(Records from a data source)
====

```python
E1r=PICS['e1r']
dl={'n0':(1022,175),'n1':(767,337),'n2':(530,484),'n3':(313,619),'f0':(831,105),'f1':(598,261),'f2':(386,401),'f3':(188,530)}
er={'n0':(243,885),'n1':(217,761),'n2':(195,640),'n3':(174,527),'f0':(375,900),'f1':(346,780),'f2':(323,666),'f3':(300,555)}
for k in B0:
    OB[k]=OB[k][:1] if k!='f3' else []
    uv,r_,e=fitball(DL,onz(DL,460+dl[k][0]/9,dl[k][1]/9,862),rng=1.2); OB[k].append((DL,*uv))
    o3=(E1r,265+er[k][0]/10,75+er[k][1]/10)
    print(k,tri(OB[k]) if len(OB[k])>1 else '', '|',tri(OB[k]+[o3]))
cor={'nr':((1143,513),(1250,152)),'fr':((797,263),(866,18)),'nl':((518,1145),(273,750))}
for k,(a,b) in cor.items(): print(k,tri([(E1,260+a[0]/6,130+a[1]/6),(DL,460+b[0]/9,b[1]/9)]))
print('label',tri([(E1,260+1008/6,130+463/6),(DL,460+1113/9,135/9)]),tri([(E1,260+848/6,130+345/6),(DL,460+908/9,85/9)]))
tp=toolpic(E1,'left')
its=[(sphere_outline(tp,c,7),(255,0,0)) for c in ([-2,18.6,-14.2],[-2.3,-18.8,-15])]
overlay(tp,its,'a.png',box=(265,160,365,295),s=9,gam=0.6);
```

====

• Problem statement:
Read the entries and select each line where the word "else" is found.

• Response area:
    OB[k]=OB[k][:1] if k!='f3' else []
    print(k,tri(OB[k]) if len(OB[k])>1 else '', '|',tri(OB[k]+[o3]))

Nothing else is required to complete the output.